Eu era uma criança chorona. Se bem me lembro, chorava fácil por coisas bestas. Era uma forma de chamar atenção, creio eu. Infelizmente, até um pedaço da minha adolescência eu também usei essa artimanha - e não me orgulho.
De uns anos pra cá, parei com isso. Tirando raríssimos momentos de raiva ou de discussões acaloradas, não tenho derramado uma lágrima sequer. Minha esposa até me diz que eu não tenho mais coração.
“Sr. Mágico de Oz, quero um coração!”
Dizem que homem não chora. Hoje é moda dizer que isso é bobagem, para vender a imagem de que os homens têm sentimentos. Mas na época do meu pai era a mais pura verdade: se chorou, é frouxo. Bom, eu já vi meu pai chorar algumas vezes, e nunca considerei frouxidão. Talvez dependa do motivo, afinal existem vários tipos diferentes de choro, e o de emoção provavelmente é o que mais pega de surpresa.
Admito que fiquei um pouco apreensivo nas semanas antes do nascimento do meu filho. Senti-me pressionado a chorar. Muitos me perguntavam se eu achava que iria chorar, principalmente minha esposa. E eu não sabia responder, afinal fazia tanto tempo que eu não chorava! Eu nem lembrava mais como era, como começava, quando se separava o momento entre não conseguir segurar as lágrimas e estar com o beiço formado. Cheguei a pensar que se eu não chorasse, seria vergonhoso, pois pareceria que eu não estava nem aí para o nascimento do bebê. Eu também sou um péssimo ator, então nem fingir chorar eu consigo!

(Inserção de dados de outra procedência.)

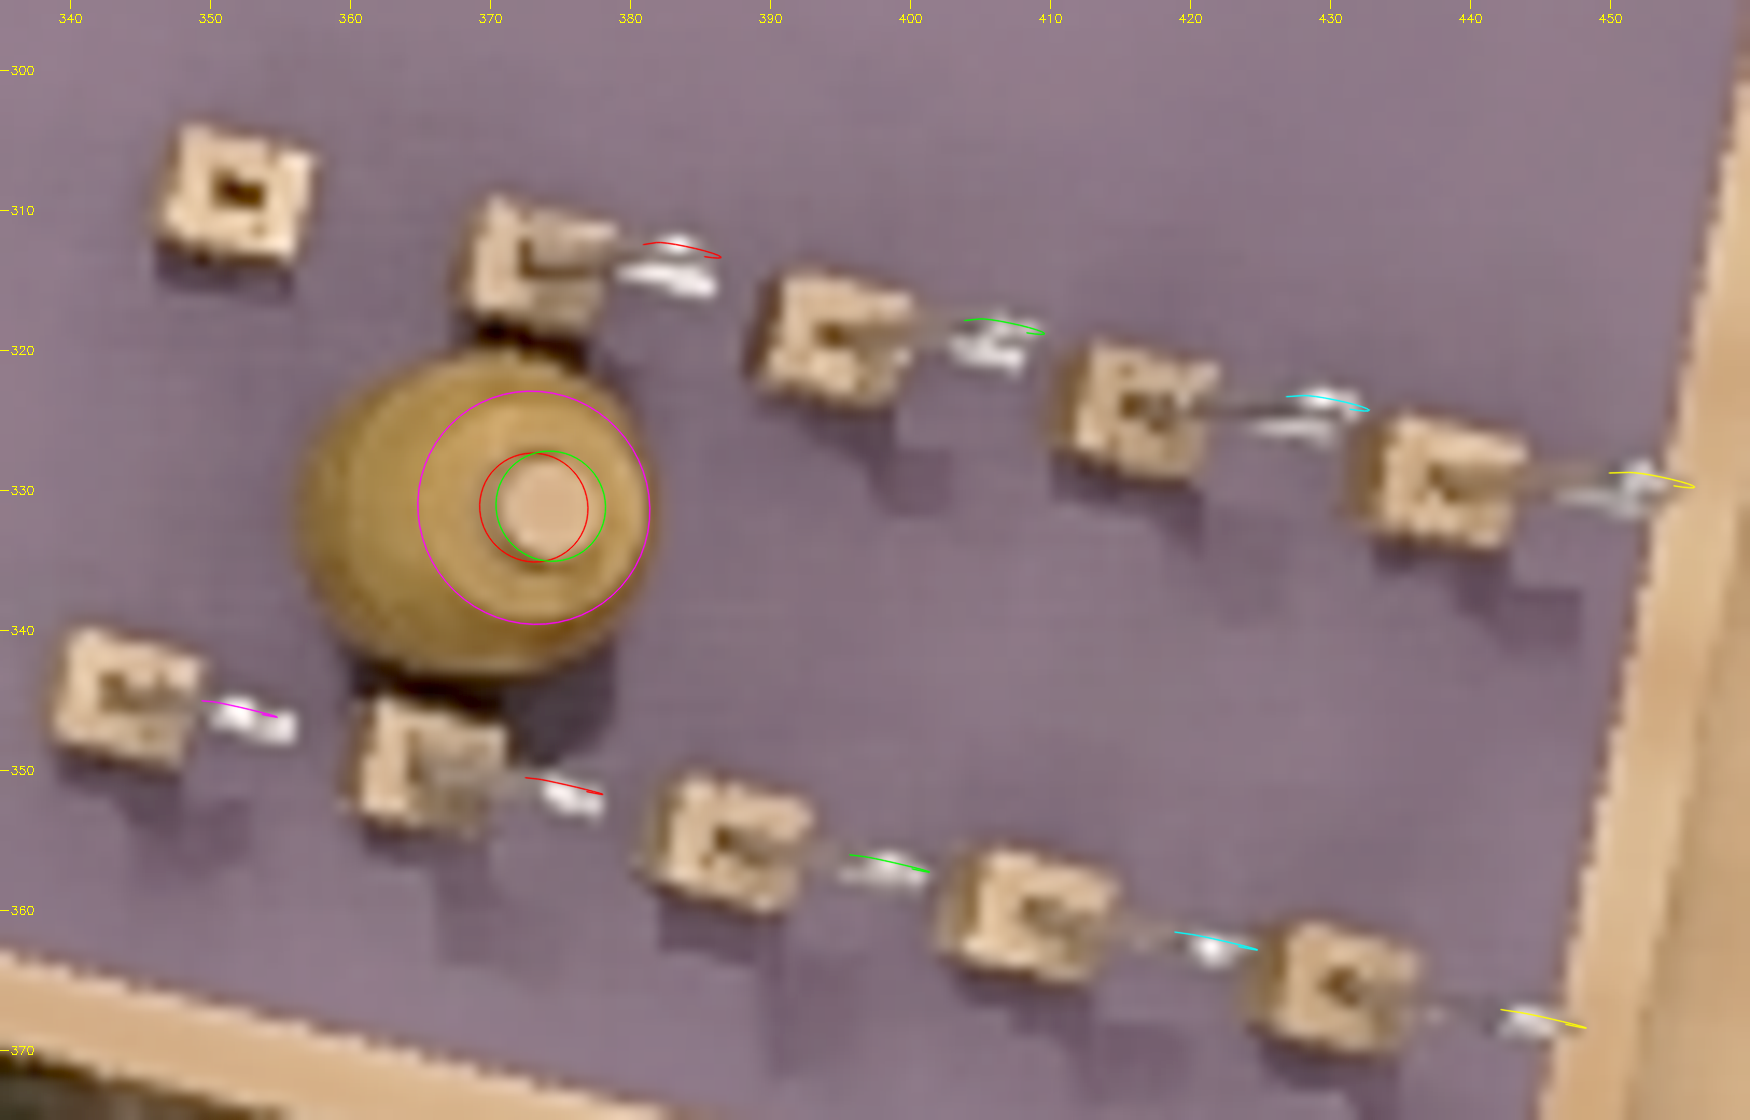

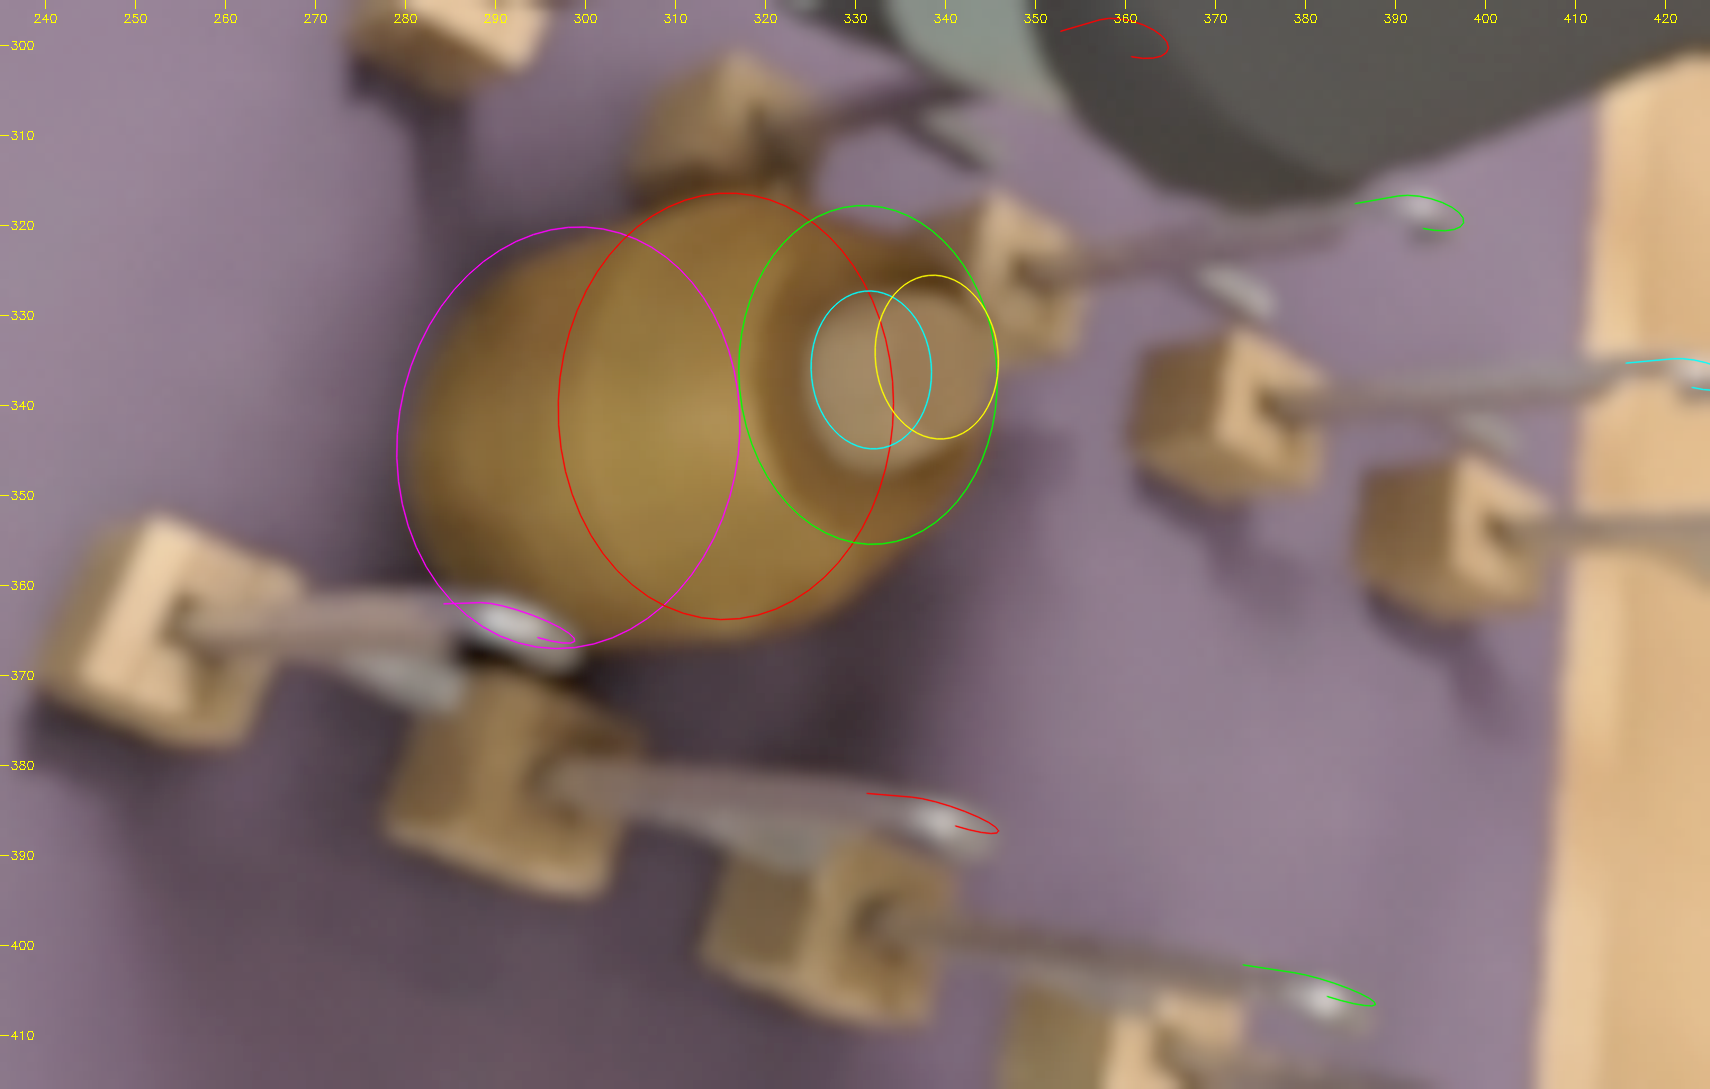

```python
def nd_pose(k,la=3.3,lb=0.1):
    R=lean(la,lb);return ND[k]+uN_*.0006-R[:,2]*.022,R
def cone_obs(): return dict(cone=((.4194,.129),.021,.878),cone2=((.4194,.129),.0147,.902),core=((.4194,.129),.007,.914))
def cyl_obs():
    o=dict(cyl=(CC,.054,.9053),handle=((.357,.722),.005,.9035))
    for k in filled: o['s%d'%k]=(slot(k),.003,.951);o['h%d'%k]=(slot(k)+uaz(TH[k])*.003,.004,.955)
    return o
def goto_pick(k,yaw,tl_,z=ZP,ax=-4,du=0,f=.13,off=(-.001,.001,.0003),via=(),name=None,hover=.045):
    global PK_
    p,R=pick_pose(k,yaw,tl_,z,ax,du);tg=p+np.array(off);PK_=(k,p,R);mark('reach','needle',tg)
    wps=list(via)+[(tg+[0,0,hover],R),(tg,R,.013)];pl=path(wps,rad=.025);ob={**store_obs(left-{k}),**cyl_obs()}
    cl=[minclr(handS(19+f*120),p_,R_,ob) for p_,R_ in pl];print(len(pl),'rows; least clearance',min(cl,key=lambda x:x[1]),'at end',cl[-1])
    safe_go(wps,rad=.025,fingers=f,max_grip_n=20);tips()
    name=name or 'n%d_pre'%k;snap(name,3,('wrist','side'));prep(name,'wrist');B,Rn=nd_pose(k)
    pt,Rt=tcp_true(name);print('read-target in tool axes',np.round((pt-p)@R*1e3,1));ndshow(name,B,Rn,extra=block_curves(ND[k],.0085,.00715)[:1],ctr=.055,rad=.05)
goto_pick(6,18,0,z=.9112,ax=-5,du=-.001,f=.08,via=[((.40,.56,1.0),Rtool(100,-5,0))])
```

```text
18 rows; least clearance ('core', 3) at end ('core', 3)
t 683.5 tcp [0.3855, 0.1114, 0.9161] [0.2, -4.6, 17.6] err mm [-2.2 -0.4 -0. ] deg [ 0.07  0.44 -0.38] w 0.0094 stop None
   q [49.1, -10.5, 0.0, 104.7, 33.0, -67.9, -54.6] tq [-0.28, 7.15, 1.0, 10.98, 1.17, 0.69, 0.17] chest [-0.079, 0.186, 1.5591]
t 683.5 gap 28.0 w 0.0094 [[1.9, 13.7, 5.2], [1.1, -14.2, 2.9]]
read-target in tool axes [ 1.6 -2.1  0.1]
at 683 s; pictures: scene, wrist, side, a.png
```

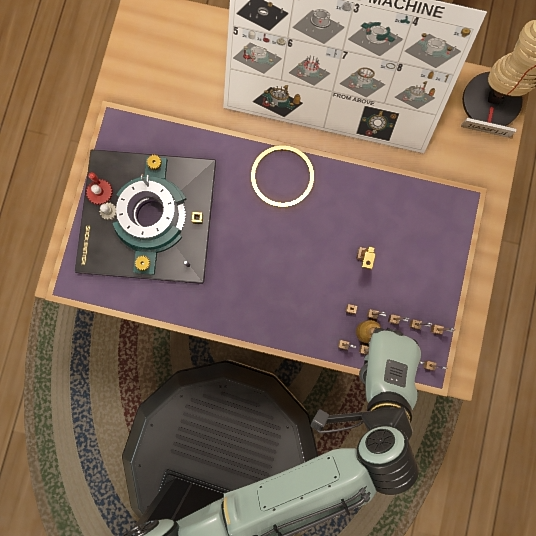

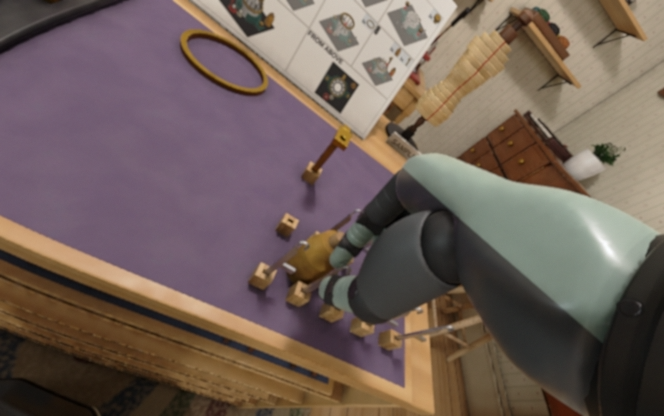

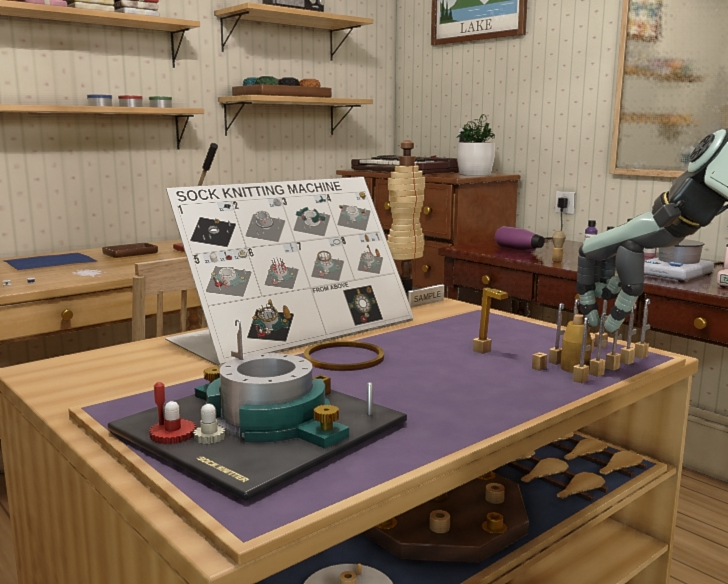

Para quem soube como foi a epopeia do nascimento, é fácil entender que a tensão estava à flor da pele. Quando o vi pela primeira vez, foi muito rápido, em um momento de nervosismo, não pude pegá-lo, nem tocá-lo. Muita informação na cabeça. Não consegui chorar. Saí do berçário me sentindo meio culpado por isso, enquanto recebia os parabéns dos parentes que estavam me acompanhando.
Fiquei no aguardo da segunda vez de vê-lo, para tentar curtir um pouco. Foi no outro dia, pela manhã. Antes de ir até o setor de maternidade do hospital, fui visitar a minha esposa, que ainda estava em observação após a cesárea. Falar com ela me acalmou, mas ainda me deixou tenso. Quando cheguei ao berçário, ver meu filho na incubadora, com um respirador, e um médico me explicando que estava tudo bem, dando detalhes sobre o nascimento e evolução, quebraram o momento de intimidade que queria ter com o bebê. Por isso, continuei sem chorar. A terceira vez que o vi foi na tarde deste mesmo dia, onde o clima foi quebrado pela necessidade de passar as informações para preencher a ficha para registrá-lo como meu filho no cartório.
Quando já me sentia um homem-de-lata, veio o dia seguinte. Fui visitá-lo, e ele já estava sem respirador. Consegui ver certinho o rosto dele, mesmo tão pequenino já conseguia respirar sozinho, e ao colocar a mão dentro da incubadora, ele segurou meu dedo. Aí o choro veio ao natural. Numa situação dessas, um pai de verdade - por mais “machão” que seja - vai derramar pelo menos uma gota de suor masculino pelo olho esquerdo. Não sei explicar, é totalmente diferente de assistir o Marley morrer no filme, ver a esposa entrando no altar ou levar uma paulistinha no futebol do fim de semana. Não tem nada a ver com acompanhar seu time ser rebaixado, descascar cebolas, o Brasil perder de 7 a 1 da Alemanha ou baterem no seu carro zero semanas depois de você tirá-lo da concessionária. Você vê aquela miniatura de pessoa, se remexendo e espreguiçando, e pensa “ele está aqui por minha causa”.
Eu não sei por que o ser humano chora, como e em quais circunstâncias as glândulas lacrimais são acionadas, se é frouxidão ou não. Mas se existe um motivo concreto para que o choro exista, é pra dizer ao mundo “meu filho nasceu”.